NYC traffic deaths up; distraction a suspect

new york distracted driving in times squareSaying “New Yorkers are driven to distraction with their smartphones,” city traffic officials reported a 23 percent increase in traffic fatalities.

At the same time, the city’s transportation chief relaunched a safety campaign featuring “LOOK!” curb markers that are being employed at the metropolis’ most dangerous intersections.

291 people died in traffic accidents from July 2011 through June 2012, according to the Mayor’s Management Report, a “public report card” on city services. 176 of them were cyclists or pedestrians. That’s the first increase since 2007.

Distracted driving contributed to nearly 9,200 people being injured and 41 killed in New York City crashes in 2010, the last full year for which detailed traffic crash data is available. That makes inattentive driving the No. 1 cause of accidents in the city, traffic officials said.

About 57% of New York traffic fatalities involve pedestrians.

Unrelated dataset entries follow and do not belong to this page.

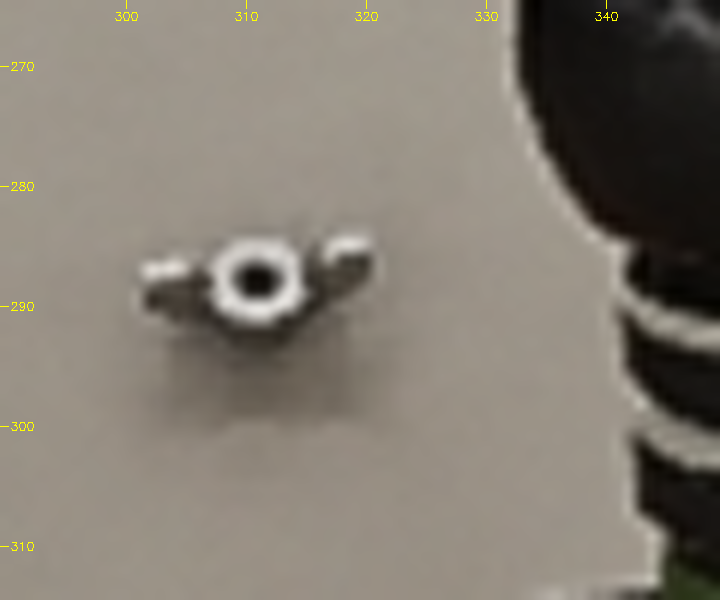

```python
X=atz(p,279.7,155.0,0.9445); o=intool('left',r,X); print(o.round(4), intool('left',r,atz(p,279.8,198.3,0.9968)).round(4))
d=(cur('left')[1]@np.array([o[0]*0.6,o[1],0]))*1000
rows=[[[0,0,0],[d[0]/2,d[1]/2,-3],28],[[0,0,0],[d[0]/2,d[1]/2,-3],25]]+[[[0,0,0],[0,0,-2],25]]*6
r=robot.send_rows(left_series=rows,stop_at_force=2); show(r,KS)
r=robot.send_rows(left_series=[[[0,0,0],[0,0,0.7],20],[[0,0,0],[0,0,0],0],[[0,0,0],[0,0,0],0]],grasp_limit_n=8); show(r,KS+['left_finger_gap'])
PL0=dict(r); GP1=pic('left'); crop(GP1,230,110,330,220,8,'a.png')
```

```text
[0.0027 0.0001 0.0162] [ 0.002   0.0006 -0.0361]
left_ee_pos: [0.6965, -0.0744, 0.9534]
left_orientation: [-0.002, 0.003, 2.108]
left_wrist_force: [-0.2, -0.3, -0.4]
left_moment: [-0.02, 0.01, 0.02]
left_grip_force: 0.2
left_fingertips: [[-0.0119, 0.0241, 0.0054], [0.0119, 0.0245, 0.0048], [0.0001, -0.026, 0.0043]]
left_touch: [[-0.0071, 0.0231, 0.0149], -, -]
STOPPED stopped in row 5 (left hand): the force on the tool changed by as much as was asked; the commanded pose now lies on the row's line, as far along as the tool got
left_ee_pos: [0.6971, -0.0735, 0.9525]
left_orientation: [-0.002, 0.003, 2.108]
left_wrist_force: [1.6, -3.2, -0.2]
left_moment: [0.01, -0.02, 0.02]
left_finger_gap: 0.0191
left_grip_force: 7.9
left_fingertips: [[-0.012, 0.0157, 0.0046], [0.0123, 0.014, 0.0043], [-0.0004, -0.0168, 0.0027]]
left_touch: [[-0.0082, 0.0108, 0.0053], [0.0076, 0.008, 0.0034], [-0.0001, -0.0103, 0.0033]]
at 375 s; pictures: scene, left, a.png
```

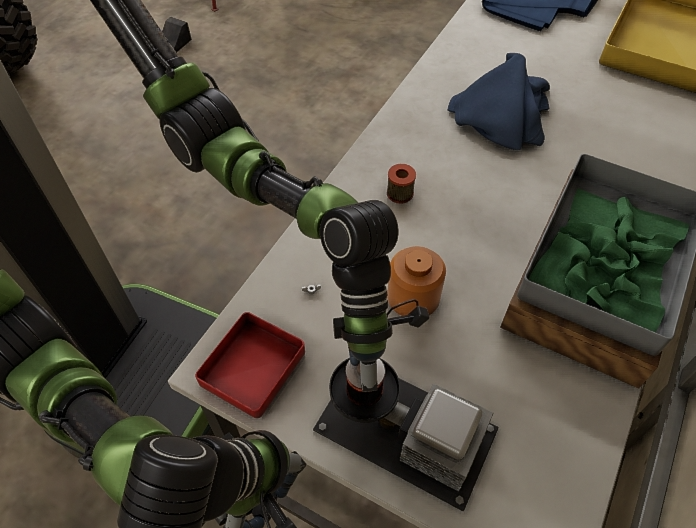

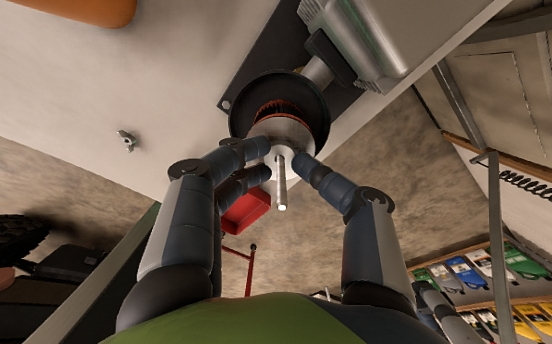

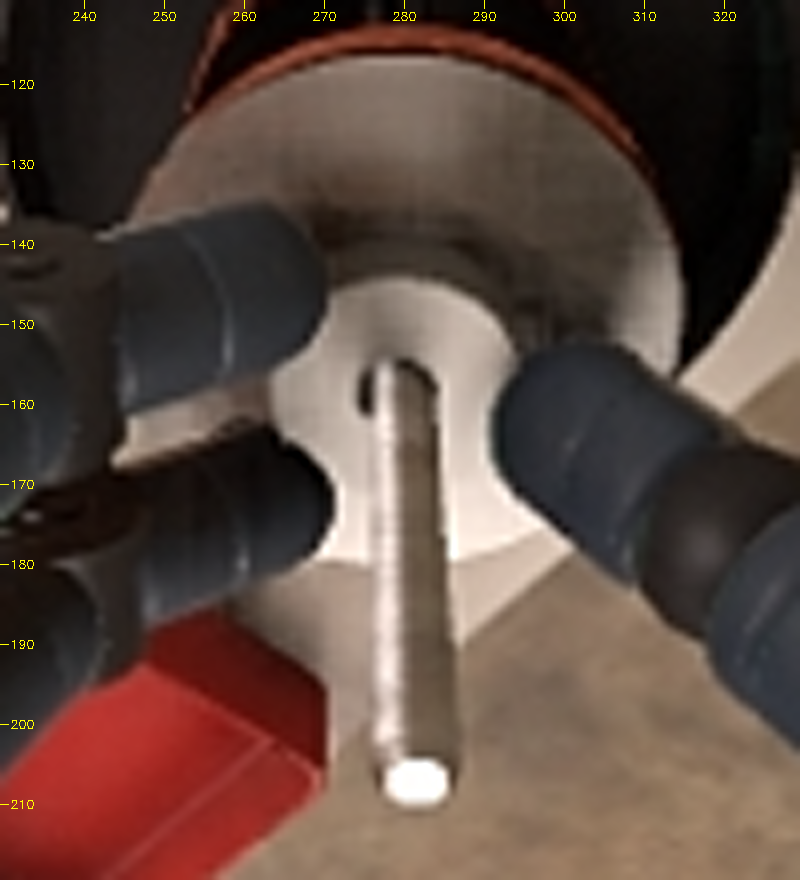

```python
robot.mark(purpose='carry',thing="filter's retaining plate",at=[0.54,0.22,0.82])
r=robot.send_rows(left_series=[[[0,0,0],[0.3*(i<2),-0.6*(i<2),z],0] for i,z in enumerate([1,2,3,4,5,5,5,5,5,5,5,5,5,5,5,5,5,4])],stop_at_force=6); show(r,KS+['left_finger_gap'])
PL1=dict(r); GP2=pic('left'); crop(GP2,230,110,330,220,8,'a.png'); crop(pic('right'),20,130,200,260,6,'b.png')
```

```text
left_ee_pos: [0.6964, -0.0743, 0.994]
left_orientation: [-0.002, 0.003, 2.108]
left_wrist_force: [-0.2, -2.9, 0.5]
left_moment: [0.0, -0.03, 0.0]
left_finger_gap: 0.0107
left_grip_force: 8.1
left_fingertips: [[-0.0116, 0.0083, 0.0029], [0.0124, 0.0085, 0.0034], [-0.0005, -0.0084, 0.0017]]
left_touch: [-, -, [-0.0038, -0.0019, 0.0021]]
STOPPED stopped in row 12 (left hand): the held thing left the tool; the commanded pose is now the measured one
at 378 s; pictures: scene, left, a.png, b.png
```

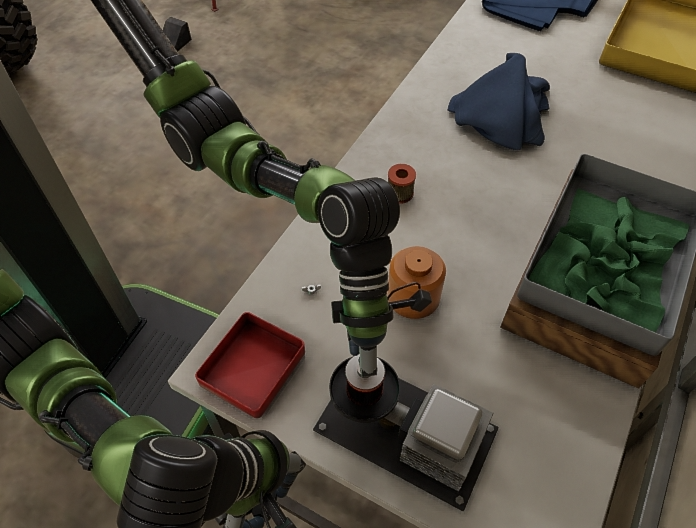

“The simple act of looking can prevent thousands of crashes and injuries every year,” New York City Department of Transportation Commissioner Janette Sadik-Khan said at an event attended by U.S. DOT chief Ray LaHood.

The report did not specify distracted driving or distracted walking as contributors to the increase in deaths, but Sadik-Khan said that could well be the case.

She told the New York Times: “I don’t think that the iPhone has invented an app yet that will ping you when you hit a crosswalk.”

In the first seven months of the governor’s distracted driving crackdown, 69,211 cell phone tickets were handed out in New York City. Text messaging tickets totaled 3,509. Most of the distracted driving tickets were written in Manhattan and Brooklyn.

Comments

  1. No one should be surprised by this revelation. This was the plan all along. For the State it’s a win-win-win situation.

    1. By passing phony laws they fool the public into thinking it cares about safety. It does not. It cares about revenue.
    2. Revenue is gained from all the new tickets that can be written
    3. Revenue is gained from all the transactions that flow from the crashes that are encouraged by the phony laws.

    The reality is that while banning hand-held phones, the state is approving hands-free phones, in other words, it is encouraging distracted driving.

    If there is a politician out there who would like to contradict what I say, I would love to hear it. I would love to hear you defend laws that encourage crashing. I would love for you to expose your deceptive practices. Furthermore, I would like to know why drivers who kill people are rarely, if ever, charged with a crime. Why should it be legal to kill with a car? Silly me, I forgot for the moment — it’s all about the money.